Just before this weekly effort began 21 years ago this month, its two founders, the lovely Catherine and me, compiled a list of nearly 30 words we thought its title could include.
Two words, however, shouted to be in every permutation of every possible title: farm and food.
The point of farming was — is — food. So any comment, conversation or column about one had to include the other.
The latest publication to arrive at that same crossroads is National Geographic. On April 14, the 125-year-old NG launched NatGeoFood.com, interactive portal dedicated to “The Future of Food.” (Links to source material are posted at http://farmandfoodfile.com/in-the-news/.)
The website also kicks off an eight-month run of print stories NG will publish on “How we eat today and how we can provide food for all as the world’s population grows.”
Good photos
In true NG fashion, it is a visual feast of photos and graphics. The magazine series begins with May’s cover story, “Eat: The New Food Revolution.”
The story’s subtitle, “ A Five-Step Plan to Feed the World,” then offers ideas that tomorrow’s more crowded, less natural world will likely use to feed itself.
From the start, the article’s author, Jonathon Foley, the director of the University of Minnesota’s Institute on the Environment, tackles the central future-of-food question we in American agriculture love to fight over.
He writes, “Unfortunately the debate of how to address the global food challenge has become polarized, pitting conventional agriculture and global commerce against local food systems and organic farms…”
As such, “Those who favor conventional agriculture talk about how modern mechanization, irrigation, fertilizers, and improved genetics can increase yields to help meet demand. And they’re right.
“Meanwhile,” he continues, “proponents of local and organic farms counter that the world’s small farmers could increase yields plenty — and help themselves out of poverty — by adopting techniques that improve fertility without synthetic fertilizers and pesticides. They’re right, too.”
Everyone is needed
In short, stop arguing; the world will need every farmer — red, white and blue; green, brown or whatever — with any idea to meet the food needs of an estimated 2 billion more people by 2050.
The biggest problem will not be how to grow more food; we know how to do that.
The biggest problem will be how to double today’s food “availability” while “simultaneously cutting the environmental harm caused by agriculture.”
It’s an equation many of Big Ag’s Big Boys choose to ignore.
The world’s already-stretched natural limits, however, cannot be ignored. Instead, Foley offers five steps that might solve this “dilemma.” None will be easy or without controversy.
Freeze the footprint
First, we must “freeze agriculture’s footprint.” When food needs grew in the past, we simply grew more farmland; we deforested hill and dale and plowed prairies. Tomorrow’s farmers will have to make today’s 20 million square miles of global farmland more productive.
That is, in fact, Foley’s step-two. His step-three advocates marrying everything we know about the art of farming — cover crops, mulches, rotations — with the ever-expanding science of farming (GPS, prescription fertilizers, advanced genetics) to “use resources more efficiently” to deliver more food and more “sustainability.”

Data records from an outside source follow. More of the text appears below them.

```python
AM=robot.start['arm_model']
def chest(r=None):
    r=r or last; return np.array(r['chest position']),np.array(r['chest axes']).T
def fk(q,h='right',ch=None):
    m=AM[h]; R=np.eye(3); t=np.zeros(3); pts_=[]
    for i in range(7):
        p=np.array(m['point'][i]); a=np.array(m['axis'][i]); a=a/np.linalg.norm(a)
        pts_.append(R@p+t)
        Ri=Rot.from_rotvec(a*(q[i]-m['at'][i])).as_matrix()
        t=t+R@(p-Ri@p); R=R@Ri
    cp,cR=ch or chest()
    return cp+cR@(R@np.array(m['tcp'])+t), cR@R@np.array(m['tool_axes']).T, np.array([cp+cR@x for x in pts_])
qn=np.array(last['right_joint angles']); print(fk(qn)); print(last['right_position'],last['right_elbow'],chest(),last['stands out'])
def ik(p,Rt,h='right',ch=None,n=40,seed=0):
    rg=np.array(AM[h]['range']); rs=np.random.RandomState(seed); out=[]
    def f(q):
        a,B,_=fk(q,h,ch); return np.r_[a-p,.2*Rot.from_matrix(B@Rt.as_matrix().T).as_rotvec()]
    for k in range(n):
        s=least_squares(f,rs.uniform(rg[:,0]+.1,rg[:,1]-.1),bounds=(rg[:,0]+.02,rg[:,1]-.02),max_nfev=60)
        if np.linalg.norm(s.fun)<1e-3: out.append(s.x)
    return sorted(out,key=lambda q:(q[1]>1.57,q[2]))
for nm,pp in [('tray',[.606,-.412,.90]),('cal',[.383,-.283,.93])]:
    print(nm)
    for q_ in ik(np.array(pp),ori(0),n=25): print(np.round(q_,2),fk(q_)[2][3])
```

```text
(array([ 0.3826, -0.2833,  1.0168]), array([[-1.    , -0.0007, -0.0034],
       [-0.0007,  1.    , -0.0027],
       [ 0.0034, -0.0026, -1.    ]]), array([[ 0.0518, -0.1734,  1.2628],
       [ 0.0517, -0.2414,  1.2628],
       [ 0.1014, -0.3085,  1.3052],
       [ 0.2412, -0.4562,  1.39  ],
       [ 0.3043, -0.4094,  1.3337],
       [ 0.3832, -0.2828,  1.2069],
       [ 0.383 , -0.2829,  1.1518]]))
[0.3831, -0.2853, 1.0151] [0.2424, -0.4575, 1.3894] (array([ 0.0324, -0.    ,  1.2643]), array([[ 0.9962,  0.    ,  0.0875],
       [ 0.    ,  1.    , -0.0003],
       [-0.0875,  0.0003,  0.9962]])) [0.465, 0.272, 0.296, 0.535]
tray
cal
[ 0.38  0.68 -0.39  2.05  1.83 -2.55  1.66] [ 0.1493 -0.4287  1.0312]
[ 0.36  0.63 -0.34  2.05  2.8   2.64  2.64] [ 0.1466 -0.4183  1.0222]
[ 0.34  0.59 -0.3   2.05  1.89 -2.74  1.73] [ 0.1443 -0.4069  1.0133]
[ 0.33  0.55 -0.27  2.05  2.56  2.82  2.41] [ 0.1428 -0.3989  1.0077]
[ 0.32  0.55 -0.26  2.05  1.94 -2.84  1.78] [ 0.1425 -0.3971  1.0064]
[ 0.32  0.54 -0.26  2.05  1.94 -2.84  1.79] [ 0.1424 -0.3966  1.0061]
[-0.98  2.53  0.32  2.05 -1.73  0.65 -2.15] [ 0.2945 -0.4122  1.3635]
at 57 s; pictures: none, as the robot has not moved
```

Foley’s fourth-step holds two strategies today’s U.S. farmers will fight — more grain and less meat on future dinner plates and “curtailing the use of food crops for biofuels.”
Will more people eating more grain 35 years from now take up the slack in demand that a less-meat, no-biofuel future might hold?
Probably, but we’ll know better in 35 years.
And step-five? Waste less. It’s “estimated 25 percent of the world’s food calories and up to 50 percent of total food weight are lost or wasted before they can be consumed.”
Foley’s list is timely, practical and, for many farmers, tough to digest. It’s also a great new place to talk about where farmers and food are going in the next decades because wherever they’re going, they’re going together.